Nelson Montero, integrante de la Red de ONG Ambientales de Boyacá
Nelson Montero, integrante de la Red de ONG Ambientales de Boyacá Foto: entreojos.co
Published in Conflictos,
Lunes, 27 Enero 2020 12:09

Corpoboyacá debe fortalecer la vigilancia sobre los recursos naturales

Nelson Montero, de la Red de ONG, dijo que esa entidad solo cuenta con 20 funcionaros para vigilar 1.600 licencias ambientales.

La afirmación de Montero se dio en el marco del III Encuentro de la Red de ONG Ambientales de Boyacá que se cumplió los días 23 y 24 de enero en Chivatá.

Montero, y los representantes de las organizaciones de la sociedad civil que hacen parte de esta red, coincidieron en que las corporaciones autónomas regionales deben tener en cuenta a la comunidad en los procesos de formulación de sus planes de acción y en el diseño de estrategias de educación ambiental.

Durante su intervención, Nelson Montero enumeró varios de los retos que tiene Corpoboyacá para responder a su responsabilidad como autoridad ambiental.

Dijo que es necesario articular el diseño del Plan de Gestión Ambiental Regional (PGAR) con el Plan de Acción de la Corporación y con los planes de desarrollo tanto del departamento como de los municipios.

Se refirió a la necesidad de incrementar los esfuerzos para que los comités municipales de educación ambiental (Cidea) y los proyectos ciudadanos de educación ambiental (Proceda) sean efectivos en su accionar. “Muchos están activos, pero muy pocos tienen planes de acción, y las ONG pueden apoyarlos”.

El vocero de las Organizaciones No Gubernamentales consideró prioritaria la reactivación de los Consejos de Cuenca, que tienen a su cargo ejercer veeduría sobre la ejecución de los planes de ordenación y manejo de cuencas (Pomca), y asegurar una mayor presencia de la autoridad ambiental en las provincias.

Montero también abogó por acciones efectivas para proteger los cuerpos de agua. Expresó su preocupación por la contaminación del río Chicamocha y la necesidad de revisar las inversiones realizadas en las plantas de tratamiento de aguas residuales. 
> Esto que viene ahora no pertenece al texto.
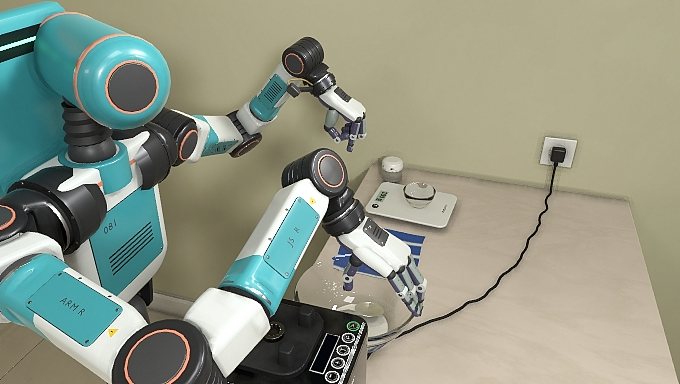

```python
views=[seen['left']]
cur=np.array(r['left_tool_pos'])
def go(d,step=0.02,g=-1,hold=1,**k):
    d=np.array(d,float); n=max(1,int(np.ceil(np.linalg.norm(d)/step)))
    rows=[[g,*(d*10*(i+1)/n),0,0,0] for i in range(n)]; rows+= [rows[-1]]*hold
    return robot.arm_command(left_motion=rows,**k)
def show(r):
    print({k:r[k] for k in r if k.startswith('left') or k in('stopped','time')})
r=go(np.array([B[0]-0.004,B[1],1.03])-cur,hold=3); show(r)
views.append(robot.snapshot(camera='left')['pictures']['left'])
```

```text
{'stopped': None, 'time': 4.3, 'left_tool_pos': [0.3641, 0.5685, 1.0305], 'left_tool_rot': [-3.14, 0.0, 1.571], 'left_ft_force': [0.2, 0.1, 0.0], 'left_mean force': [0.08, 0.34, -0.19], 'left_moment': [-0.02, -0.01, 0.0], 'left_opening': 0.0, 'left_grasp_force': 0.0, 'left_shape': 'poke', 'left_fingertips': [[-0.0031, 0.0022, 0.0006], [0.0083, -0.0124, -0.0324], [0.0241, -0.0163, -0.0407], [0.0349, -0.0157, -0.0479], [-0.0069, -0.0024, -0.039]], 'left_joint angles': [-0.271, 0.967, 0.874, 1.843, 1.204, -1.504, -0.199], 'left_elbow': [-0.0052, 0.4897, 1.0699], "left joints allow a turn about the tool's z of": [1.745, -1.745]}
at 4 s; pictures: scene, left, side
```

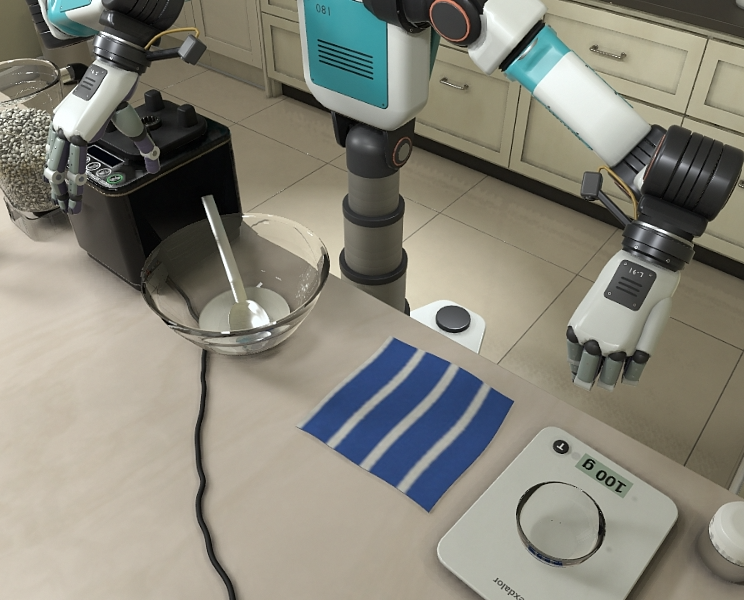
Mencionó los conflictos que hoy amenazan la integridad de la ciénaga de Palagua, en Puerto Boyacá, afectada por la actividad petrolera y la ganadería, y planteó que tanto el PGAR como el Plan de Acción de Corpoboyacá “deben incluir de manera muy fuerte” una línea de trabajo para atender el tema de los hidrocarburos.

Durante el III Encuentro de la Red de ONG Ambientales de Boyacá se expusieron las debilidades de la autoridad ambiental, en específico por su incapacidad para hacerle seguimiento a las 1.600 licencias ambientales vigentes. “Solo hay 20 funcionarios para hacer esta labor”, dijo Nelson Montero durante el evento.

Apoyo de los expertos

Herman Amaya Téllez, director de Corpoboyacá, estuvo de acuerdo en que las ONG deben ser protagonistas en la construcción del Plan de Acción que la entidad debe formular para el periodo 2020 – 2023. El Plan de Acción es el documento que guía la gestión de la entidad para los próximos cuatro años.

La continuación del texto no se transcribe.